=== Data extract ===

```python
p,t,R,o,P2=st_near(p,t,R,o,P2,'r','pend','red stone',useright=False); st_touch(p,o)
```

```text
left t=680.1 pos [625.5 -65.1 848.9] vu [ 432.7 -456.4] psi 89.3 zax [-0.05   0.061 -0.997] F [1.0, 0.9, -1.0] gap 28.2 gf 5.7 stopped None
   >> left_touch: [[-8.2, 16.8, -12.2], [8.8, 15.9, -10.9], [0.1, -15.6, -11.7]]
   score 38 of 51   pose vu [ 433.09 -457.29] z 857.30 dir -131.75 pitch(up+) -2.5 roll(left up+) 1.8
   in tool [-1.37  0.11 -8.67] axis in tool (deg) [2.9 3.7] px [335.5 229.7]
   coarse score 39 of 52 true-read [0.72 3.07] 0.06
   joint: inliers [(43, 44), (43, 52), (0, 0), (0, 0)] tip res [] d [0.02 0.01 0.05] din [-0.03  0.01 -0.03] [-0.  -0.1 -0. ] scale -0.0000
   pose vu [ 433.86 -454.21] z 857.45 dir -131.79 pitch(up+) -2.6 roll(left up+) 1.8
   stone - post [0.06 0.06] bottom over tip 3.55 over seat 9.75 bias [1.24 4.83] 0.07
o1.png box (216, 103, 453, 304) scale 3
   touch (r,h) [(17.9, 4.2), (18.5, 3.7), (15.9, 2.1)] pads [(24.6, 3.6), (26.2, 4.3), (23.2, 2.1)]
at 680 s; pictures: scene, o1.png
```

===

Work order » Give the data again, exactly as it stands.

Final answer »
```python
p,t,R,o,P2=st_near(p,t,R,o,P2,'r','pend','red stone',useright=False); st_touch(p,o)
```

```text
left t=680.1 pos [625.5 -65.1 848.9] vu [ 432.7 -456.4] psi 89.3 zax [-0.05   0.061 -0.997] F [1.0, 0.9, -1.0] gap 28.2 gf 5.7 stopped None
   >> left_touch: [[-8.2, 16.8, -12.2], [8.8, 15.9, -10.9], [0.1, -15.6, -11.7]]
   score 38 of 51   pose vu [ 433.09 -457.29] z 857.30 dir -131.75 pitch(up+) -2.5 roll(left up+) 1.8
   in tool [-1.37  0.11 -8.67] axis in tool (deg) [2.9 3.7] px [335.5 229.7]
   coarse score 39 of 52 true-read [0.72 3.07] 0.06
   joint: inliers [(43, 44), (43, 52), (0, 0), (0, 0)] tip res [] d [0.02 0.01 0.05] din [-0.03  0.01 -0.03] [-0.  -0.1 -0. ] scale -0.0000
   pose vu [ 433.86 -454.21] z 857.45 dir -131.79 pitch(up+) -2.6 roll(left up+) 1.8
   stone - post [0.06 0.06] bottom over tip 3.55 over seat 9.75 bias [1.24 4.83] 0.07
o1.png box (216, 103, 453, 304) scale 3
   touch (r,h) [(17.9, 4.2), (18.5, 3.7), (15.9, 2.1)] pads [(24.6, 3.6), (26.2, 4.3), (23.2, 2.1)]
at 680 s; pictures: scene, o1.png
```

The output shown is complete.